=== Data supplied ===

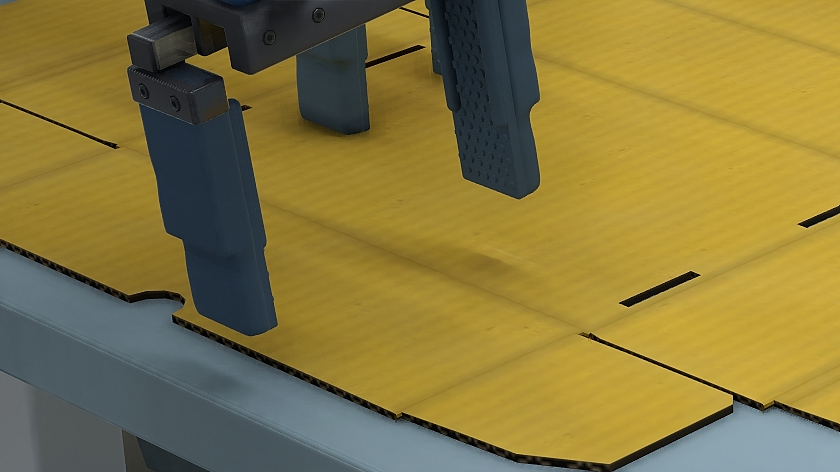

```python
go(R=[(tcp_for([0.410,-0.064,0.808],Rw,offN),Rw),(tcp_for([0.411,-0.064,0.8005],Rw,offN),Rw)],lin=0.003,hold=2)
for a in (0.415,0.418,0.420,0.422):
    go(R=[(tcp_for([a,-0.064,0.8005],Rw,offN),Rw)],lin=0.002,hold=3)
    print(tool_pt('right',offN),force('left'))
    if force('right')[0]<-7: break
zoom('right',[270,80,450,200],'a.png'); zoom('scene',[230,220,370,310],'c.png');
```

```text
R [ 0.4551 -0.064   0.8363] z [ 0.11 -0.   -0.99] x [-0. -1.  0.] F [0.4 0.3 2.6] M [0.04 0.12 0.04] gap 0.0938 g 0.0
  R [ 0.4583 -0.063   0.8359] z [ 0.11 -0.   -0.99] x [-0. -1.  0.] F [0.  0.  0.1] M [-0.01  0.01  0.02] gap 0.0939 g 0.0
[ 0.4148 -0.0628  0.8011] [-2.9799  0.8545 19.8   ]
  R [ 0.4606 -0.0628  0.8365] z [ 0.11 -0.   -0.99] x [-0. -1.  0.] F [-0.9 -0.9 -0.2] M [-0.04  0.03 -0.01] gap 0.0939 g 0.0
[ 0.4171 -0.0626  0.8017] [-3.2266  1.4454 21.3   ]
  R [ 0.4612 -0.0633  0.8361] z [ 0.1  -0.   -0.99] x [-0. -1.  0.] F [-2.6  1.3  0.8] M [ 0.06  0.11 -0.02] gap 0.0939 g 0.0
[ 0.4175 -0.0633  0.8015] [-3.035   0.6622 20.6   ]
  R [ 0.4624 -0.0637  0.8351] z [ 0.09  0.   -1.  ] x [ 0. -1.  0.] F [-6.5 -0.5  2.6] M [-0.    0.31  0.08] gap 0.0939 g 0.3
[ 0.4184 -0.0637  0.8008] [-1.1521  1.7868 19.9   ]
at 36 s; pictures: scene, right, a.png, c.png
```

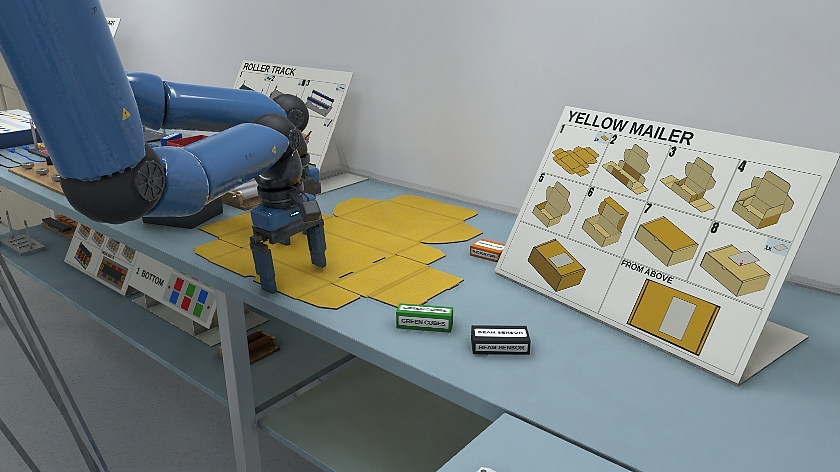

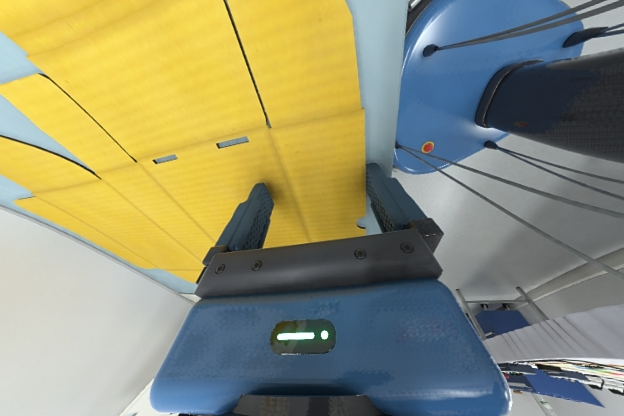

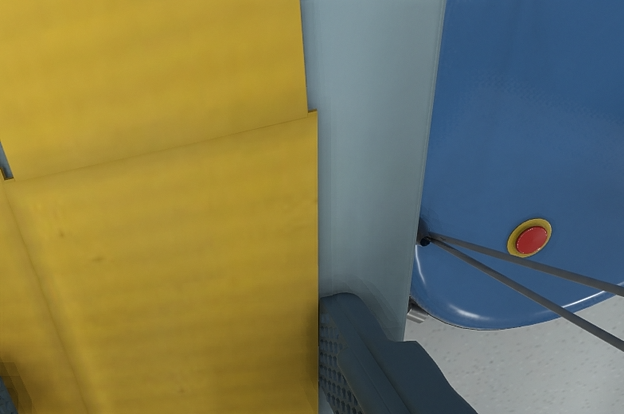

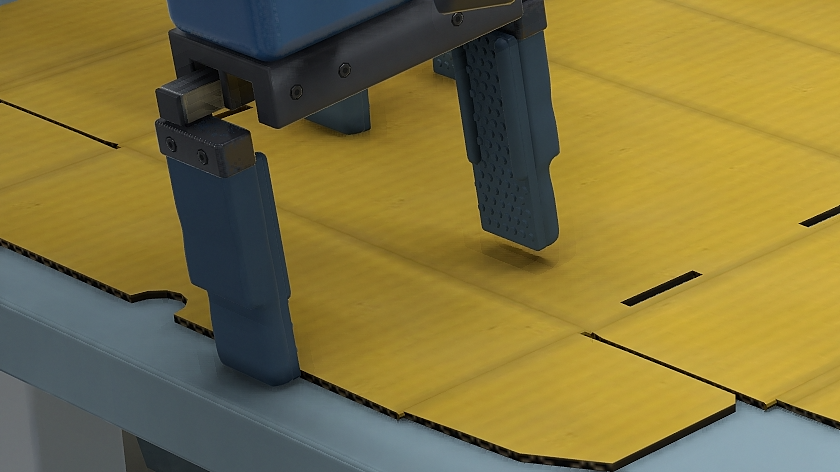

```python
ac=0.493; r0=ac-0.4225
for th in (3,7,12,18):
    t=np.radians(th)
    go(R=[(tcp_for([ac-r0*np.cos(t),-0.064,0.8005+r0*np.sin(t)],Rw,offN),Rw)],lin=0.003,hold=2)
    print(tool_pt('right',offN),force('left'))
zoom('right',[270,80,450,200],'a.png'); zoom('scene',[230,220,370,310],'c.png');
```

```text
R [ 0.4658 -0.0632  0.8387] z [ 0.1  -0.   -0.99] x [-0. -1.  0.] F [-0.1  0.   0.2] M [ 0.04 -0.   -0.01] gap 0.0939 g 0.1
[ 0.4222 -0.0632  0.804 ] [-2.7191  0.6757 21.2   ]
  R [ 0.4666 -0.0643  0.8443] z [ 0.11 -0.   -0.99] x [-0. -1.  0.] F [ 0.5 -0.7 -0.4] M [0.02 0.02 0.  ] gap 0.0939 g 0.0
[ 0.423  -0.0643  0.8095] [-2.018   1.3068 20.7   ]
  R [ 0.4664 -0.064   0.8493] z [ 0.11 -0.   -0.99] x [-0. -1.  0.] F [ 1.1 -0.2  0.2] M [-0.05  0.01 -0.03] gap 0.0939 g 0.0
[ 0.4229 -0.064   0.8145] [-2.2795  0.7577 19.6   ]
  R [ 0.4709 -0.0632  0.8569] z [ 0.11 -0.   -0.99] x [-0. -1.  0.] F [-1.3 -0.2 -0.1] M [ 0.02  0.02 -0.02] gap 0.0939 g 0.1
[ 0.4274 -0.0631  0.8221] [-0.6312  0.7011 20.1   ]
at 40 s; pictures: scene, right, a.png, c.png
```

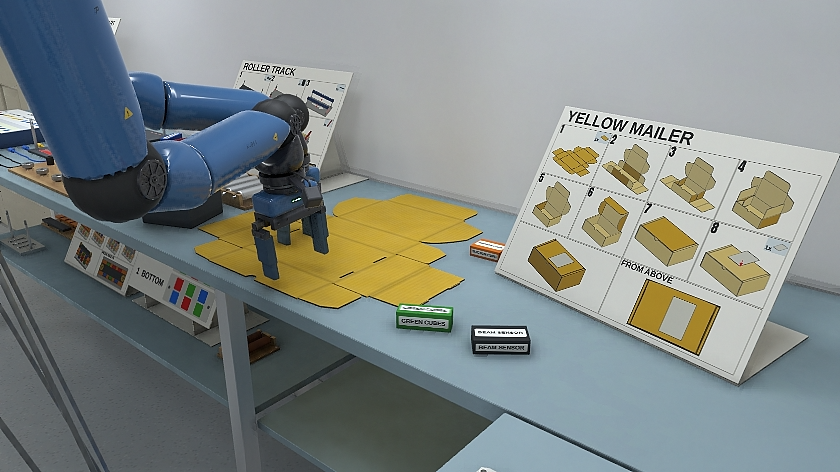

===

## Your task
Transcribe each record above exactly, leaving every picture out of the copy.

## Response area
```python
go(R=[(tcp_for([0.410,-0.064,0.808],Rw,offN),Rw),(tcp_for([0.411,-0.064,0.8005],Rw,offN),Rw)],lin=0.003,hold=2)
for a in (0.415,0.418,0.420,0.422):
    go(R=[(tcp_for([a,-0.064,0.8005],Rw,offN),Rw)],lin=0.002,hold=3)
    print(tool_pt('right',offN),force('left'))
    if force('right')[0]<-7: break
zoom('right',[270,80,450,200],'a.png'); zoom('scene',[230,220,370,310],'c.png');
```

```text
R [ 0.4551 -0.064   0.8363] z [ 0.11 -0.   -0.99] x [-0. -1.  0.] F [0.4 0.3 2.6] M [0.04 0.12 0.04] gap 0.0938 g 0.0
  R [ 0.4583 -0.063   0.8359] z [ 0.11 -0.   -0.99] x [-0. -1.  0.] F [0.  0.  0.1] M [-0.01  0.01  0.02] gap 0.0939 g 0.0
[ 0.4148 -0.0628  0.8011] [-2.9799  0.8545 19.8   ]
  R [ 0.4606 -0.0628  0.8365] z [ 0.11 -0.   -0.99] x [-0. -1.  0.] F [-0.9 -0.9 -0.2] M [-0.04  0.03 -0.01] gap 0.0939 g 0.0
[ 0.4171 -0.0626  0.8017] [-3.2266  1.4454 21.3   ]
  R [ 0.4612 -0.0633  0.8361] z [ 0.1  -0.   -0.99] x [-0. -1.  0.] F [-2.6  1.3  0.8] M [ 0.06  0.11 -0.02] gap 0.0939 g 0.0
[ 0.4175 -0.0633  0.8015] [-3.035   0.6622 20.6   ]
  R [ 0.4624 -0.0637  0.8351] z [ 0.09  0.   -1.  ] x [ 0. -1.  0.] F [-6.5 -0.5  2.6] M [-0.    0.31  0.08] gap 0.0939 g 0.3
[ 0.4184 -0.0637  0.8008] [-1.1521  1.7868 19.9   ]
at 36 s; pictures: scene, right, a.png, c.png
```





```python
ac=0.493; r0=ac-0.4225
for th in (3,7,12,18):
    t=np.radians(th)
    go(R=[(tcp_for([ac-r0*np.cos(t),-0.064,0.8005+r0*np.sin(t)],Rw,offN),Rw)],lin=0.003,hold=2)
    print(tool_pt('right',offN),force('left'))
zoom('right',[270,80,450,200],'a.png'); zoom('scene',[230,220,370,310],'c.png');
```

```text
R [ 0.4658 -0.0632  0.8387] z [ 0.1  -0.   -0.99] x [-0. -1.  0.] F [-0.1  0.   0.2] M [ 0.04 -0.   -0.01] gap 0.0939 g 0.1
[ 0.4222 -0.0632  0.804 ] [-2.7191  0.6757 21.2   ]
  R [ 0.4666 -0.0643  0.8443] z [ 0.11 -0.   -0.99] x [-0. -1.  0.] F [ 0.5 -0.7 -0.4] M [0.02 0.02 0.  ] gap 0.0939 g 0.0
[ 0.423  -0.0643  0.8095] [-2.018   1.3068 20.7   ]
  R [ 0.4664 -0.064   0.8493] z [ 0.11 -0.   -0.99] x [-0. -1.  0.] F [ 1.1 -0.2  0.2] M [-0.05  0.01 -0.03] gap 0.0939 g 0.0
[ 0.4229 -0.064   0.8145] [-2.2795  0.7577 19.6   ]
  R [ 0.4709 -0.0632  0.8569] z [ 0.11 -0.   -0.99] x [-0. -1.  0.] F [-1.3 -0.2 -0.1] M [ 0.02  0.02 -0.02] gap 0.0939 g 0.1
[ 0.4274 -0.0631  0.8221] [-0.6312  0.7011 20.1   ]
at 40 s; pictures: scene, right, a.png, c.png
```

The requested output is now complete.